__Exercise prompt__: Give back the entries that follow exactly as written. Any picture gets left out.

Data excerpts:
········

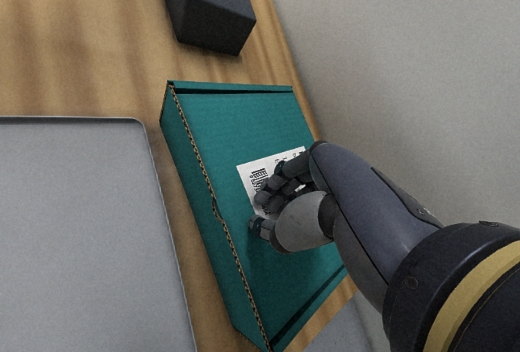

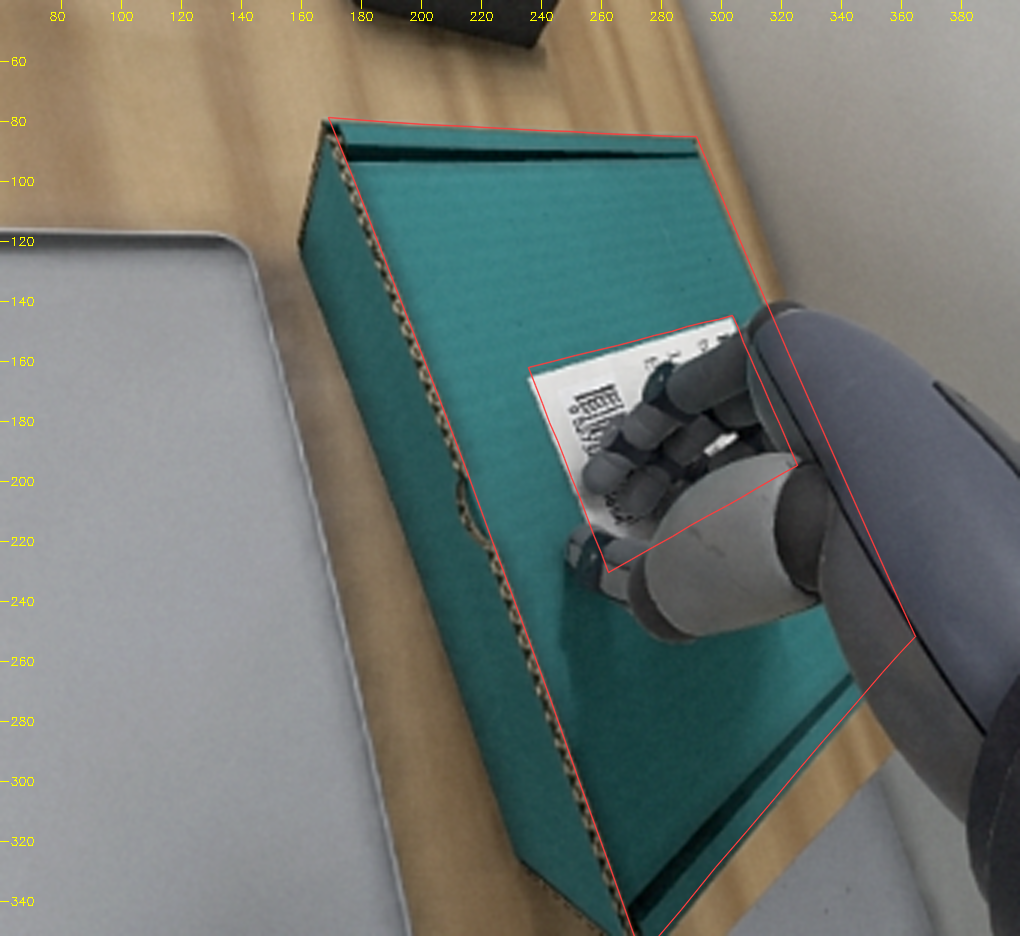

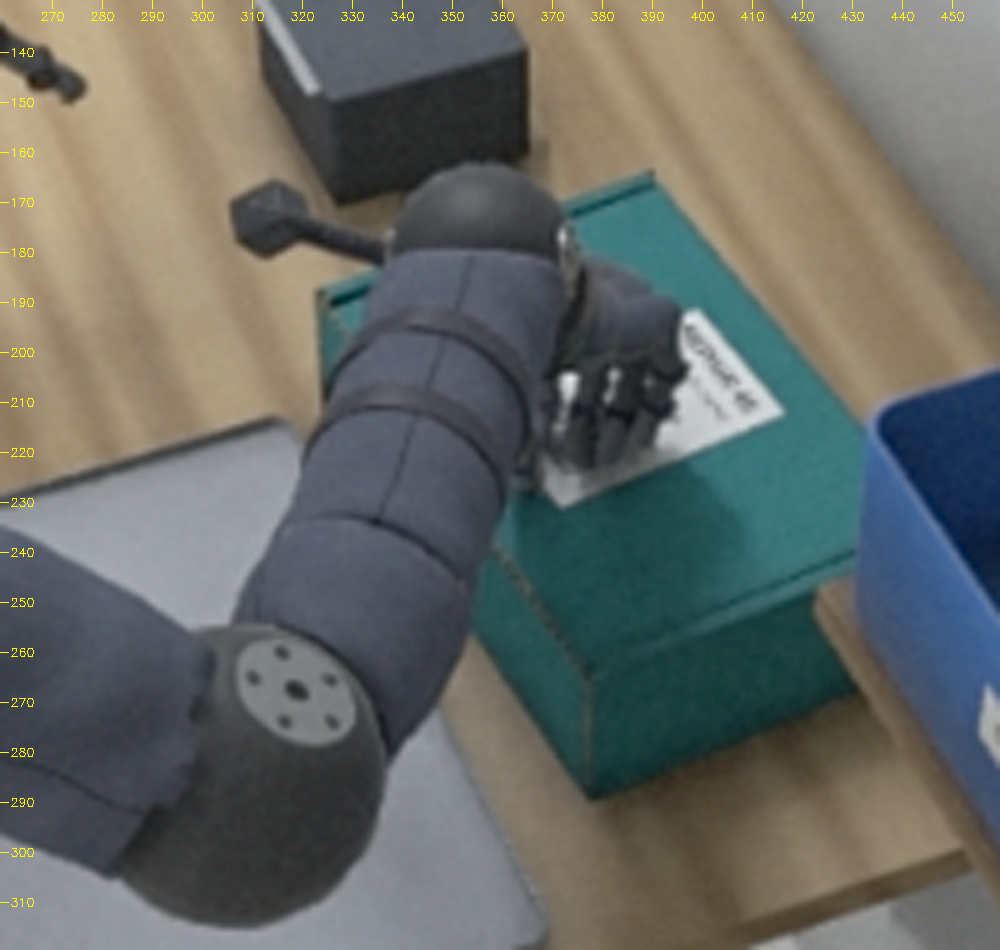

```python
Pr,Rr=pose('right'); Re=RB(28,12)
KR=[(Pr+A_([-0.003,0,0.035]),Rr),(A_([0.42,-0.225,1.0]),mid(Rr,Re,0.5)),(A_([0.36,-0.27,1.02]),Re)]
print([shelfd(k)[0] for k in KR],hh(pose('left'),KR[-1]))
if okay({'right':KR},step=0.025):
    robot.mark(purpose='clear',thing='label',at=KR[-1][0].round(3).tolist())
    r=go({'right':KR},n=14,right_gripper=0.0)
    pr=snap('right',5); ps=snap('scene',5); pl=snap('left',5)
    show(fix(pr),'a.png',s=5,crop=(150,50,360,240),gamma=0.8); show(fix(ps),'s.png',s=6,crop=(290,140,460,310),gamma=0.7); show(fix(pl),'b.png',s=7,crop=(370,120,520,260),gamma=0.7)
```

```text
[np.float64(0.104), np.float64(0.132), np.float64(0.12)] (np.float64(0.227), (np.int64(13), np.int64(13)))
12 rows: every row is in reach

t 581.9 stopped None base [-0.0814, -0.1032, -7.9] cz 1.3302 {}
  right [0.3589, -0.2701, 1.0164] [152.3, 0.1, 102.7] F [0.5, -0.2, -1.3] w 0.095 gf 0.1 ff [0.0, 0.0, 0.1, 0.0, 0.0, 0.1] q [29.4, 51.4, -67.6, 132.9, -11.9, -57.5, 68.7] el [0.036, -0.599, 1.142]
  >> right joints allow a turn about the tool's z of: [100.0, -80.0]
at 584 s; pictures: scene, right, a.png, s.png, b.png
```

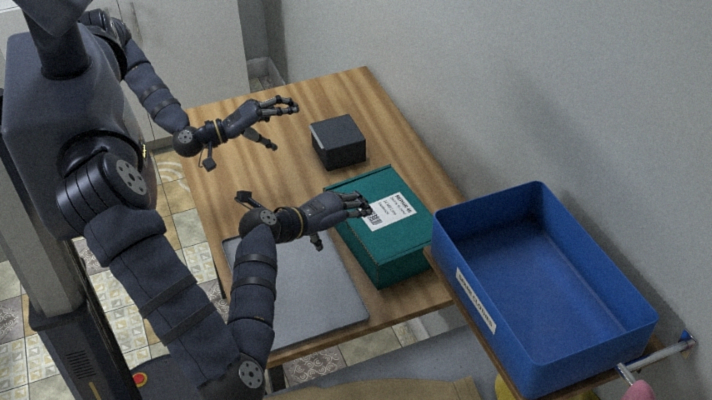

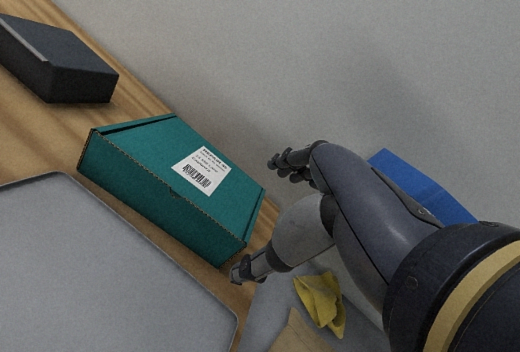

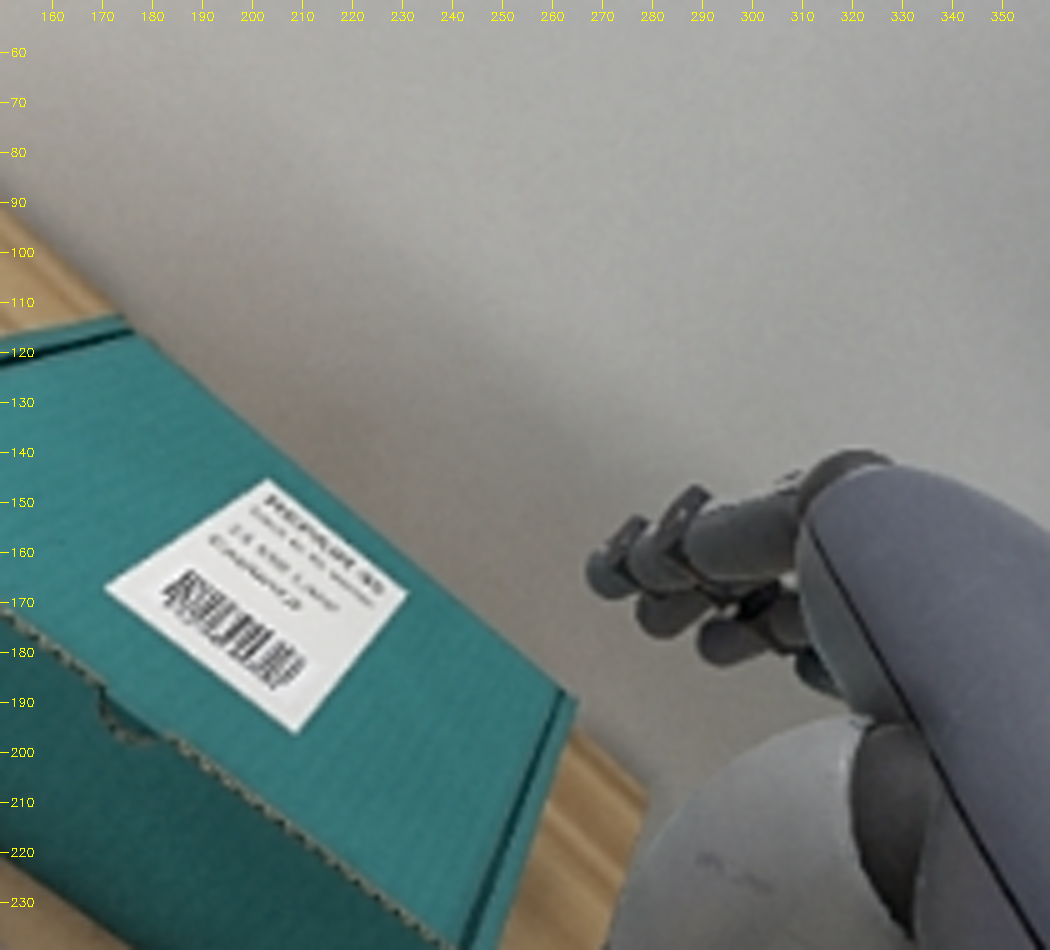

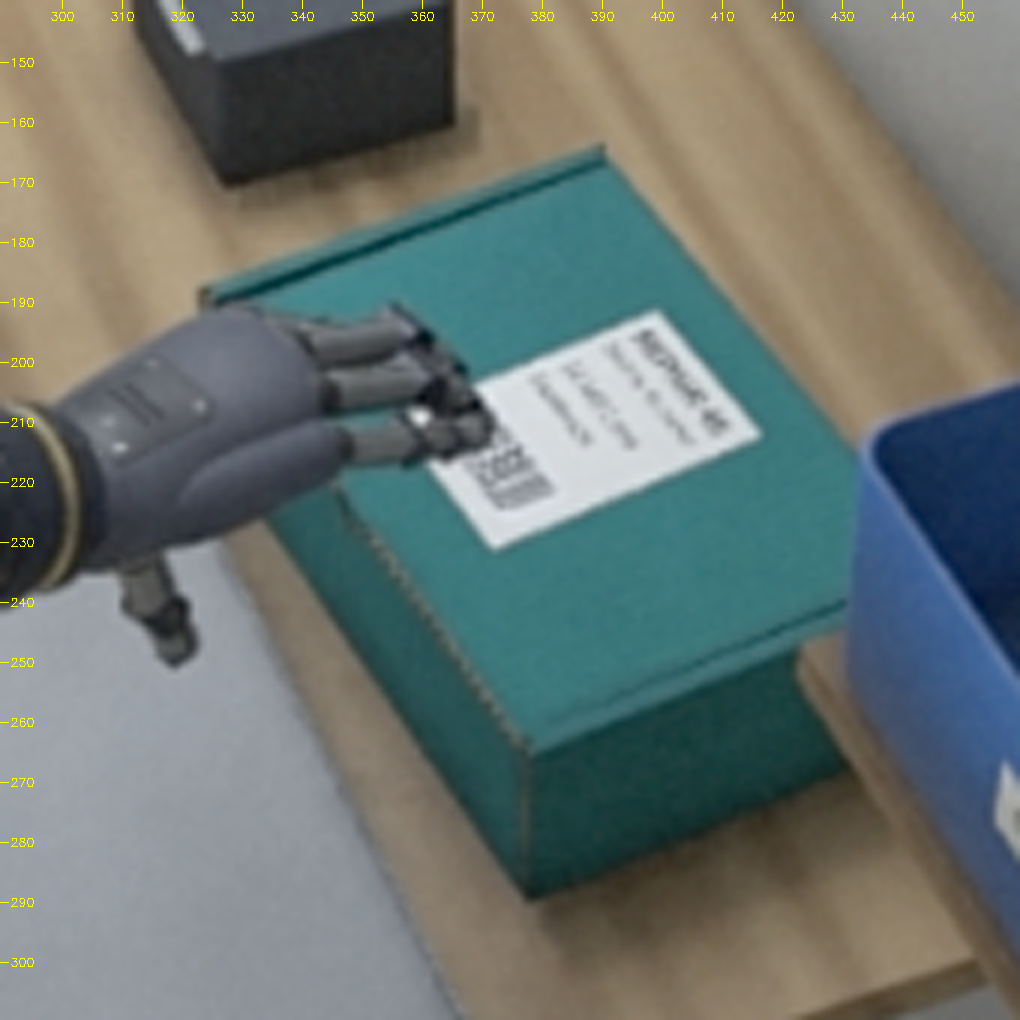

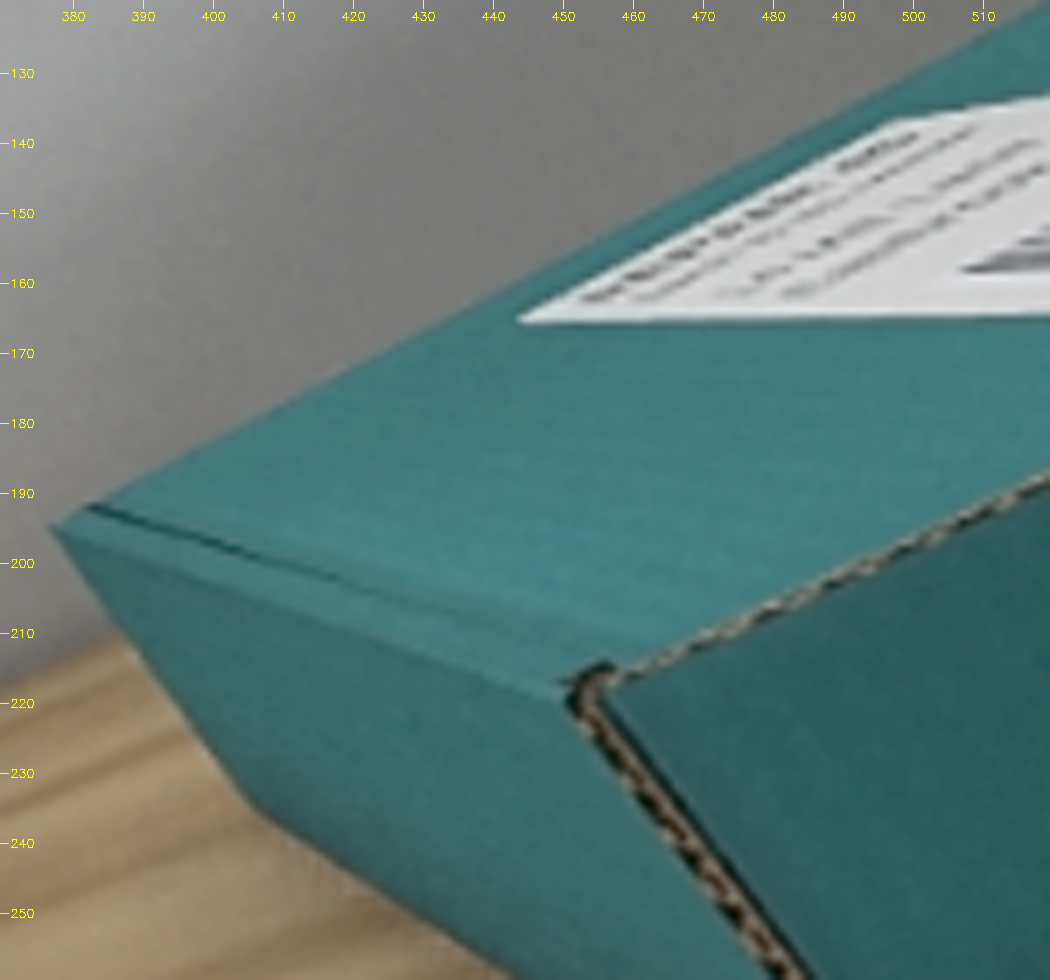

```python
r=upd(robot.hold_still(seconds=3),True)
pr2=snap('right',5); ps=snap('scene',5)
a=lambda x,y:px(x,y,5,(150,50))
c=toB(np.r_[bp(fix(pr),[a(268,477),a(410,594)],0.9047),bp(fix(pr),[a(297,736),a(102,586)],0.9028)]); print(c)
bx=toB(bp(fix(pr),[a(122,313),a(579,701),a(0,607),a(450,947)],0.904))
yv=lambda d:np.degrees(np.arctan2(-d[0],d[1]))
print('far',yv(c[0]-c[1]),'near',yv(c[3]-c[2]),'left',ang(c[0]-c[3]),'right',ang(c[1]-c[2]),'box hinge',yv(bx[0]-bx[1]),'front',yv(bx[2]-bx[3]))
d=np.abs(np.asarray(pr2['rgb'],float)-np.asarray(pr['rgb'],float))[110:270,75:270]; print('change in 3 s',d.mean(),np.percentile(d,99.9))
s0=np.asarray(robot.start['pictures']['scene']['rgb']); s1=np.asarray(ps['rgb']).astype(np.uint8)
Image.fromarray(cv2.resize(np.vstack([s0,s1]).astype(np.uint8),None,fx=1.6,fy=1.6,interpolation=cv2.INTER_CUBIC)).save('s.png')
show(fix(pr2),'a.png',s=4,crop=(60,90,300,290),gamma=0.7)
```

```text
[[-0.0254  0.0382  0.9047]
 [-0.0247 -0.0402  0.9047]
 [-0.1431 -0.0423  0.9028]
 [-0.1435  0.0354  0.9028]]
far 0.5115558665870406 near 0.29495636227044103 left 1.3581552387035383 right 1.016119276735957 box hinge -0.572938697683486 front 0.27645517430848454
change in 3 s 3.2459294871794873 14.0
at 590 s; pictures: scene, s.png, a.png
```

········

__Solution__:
```python
Pr,Rr=pose('right'); Re=RB(28,12)
KR=[(Pr+A_([-0.003,0,0.035]),Rr),(A_([0.42,-0.225,1.0]),mid(Rr,Re,0.5)),(A_([0.36,-0.27,1.02]),Re)]
print([shelfd(k)[0] for k in KR],hh(pose('left'),KR[-1]))
if okay({'right':KR},step=0.025):
    robot.mark(purpose='clear',thing='label',at=KR[-1][0].round(3).tolist())
    r=go({'right':KR},n=14,right_gripper=0.0)
    pr=snap('right',5); ps=snap('scene',5); pl=snap('left',5)
    show(fix(pr),'a.png',s=5,crop=(150,50,360,240),gamma=0.8); show(fix(ps),'s.png',s=6,crop=(290,140,460,310),gamma=0.7); show(fix(pl),'b.png',s=7,crop=(370,120,520,260),gamma=0.7)
```

```text
[np.float64(0.104), np.float64(0.132), np.float64(0.12)] (np.float64(0.227), (np.int64(13), np.int64(13)))
12 rows: every row is in reach

t 581.9 stopped None base [-0.0814, -0.1032, -7.9] cz 1.3302 {}
  right [0.3589, -0.2701, 1.0164] [152.3, 0.1, 102.7] F [0.5, -0.2, -1.3] w 0.095 gf 0.1 ff [0.0, 0.0, 0.1, 0.0, 0.0, 0.1] q [29.4, 51.4, -67.6, 132.9, -11.9, -57.5, 68.7] el [0.036, -0.599, 1.142]
  >> right joints allow a turn about the tool's z of: [100.0, -80.0]
at 584 s; pictures: scene, right, a.png, s.png, b.png
```






```python
r=upd(robot.hold_still(seconds=3),True)
pr2=snap('right',5); ps=snap('scene',5)
a=lambda x,y:px(x,y,5,(150,50))
c=toB(np.r_[bp(fix(pr),[a(268,477),a(410,594)],0.9047),bp(fix(pr),[a(297,736),a(102,586)],0.9028)]); print(c)
bx=toB(bp(fix(pr),[a(122,313),a(579,701),a(0,607),a(450,947)],0.904))
yv=lambda d:np.degrees(np.arctan2(-d[0],d[1]))
print('far',yv(c[0]-c[1]),'near',yv(c[3]-c[2]),'left',ang(c[0]-c[3]),'right',ang(c[1]-c[2]),'box hinge',yv(bx[0]-bx[1]),'front',yv(bx[2]-bx[3]))
d=np.abs(np.asarray(pr2['rgb'],float)-np.asarray(pr['rgb'],float))[110:270,75:270]; print('change in 3 s',d.mean(),np.percentile(d,99.9))
s0=np.asarray(robot.start['pictures']['scene']['rgb']); s1=np.asarray(ps['rgb']).astype(np.uint8)
Image.fromarray(cv2.resize(np.vstack([s0,s1]).astype(np.uint8),None,fx=1.6,fy=1.6,interpolation=cv2.INTER_CUBIC)).save('s.png')
show(fix(pr2),'a.png',s=4,crop=(60,90,300,290),gamma=0.7)
```

```text
[[-0.0254  0.0382  0.9047]
 [-0.0247 -0.0402  0.9047]
 [-0.1431 -0.0423  0.9028]
 [-0.1435  0.0354  0.9028]]
far 0.5115558665870406 near 0.29495636227044103 left 1.3581552387035383 right 1.016119276735957 box hinge -0.572938697683486 front 0.27645517430848454
change in 3 s 3.2459294871794873 14.0
at 590 s; pictures: scene, s.png, a.png
```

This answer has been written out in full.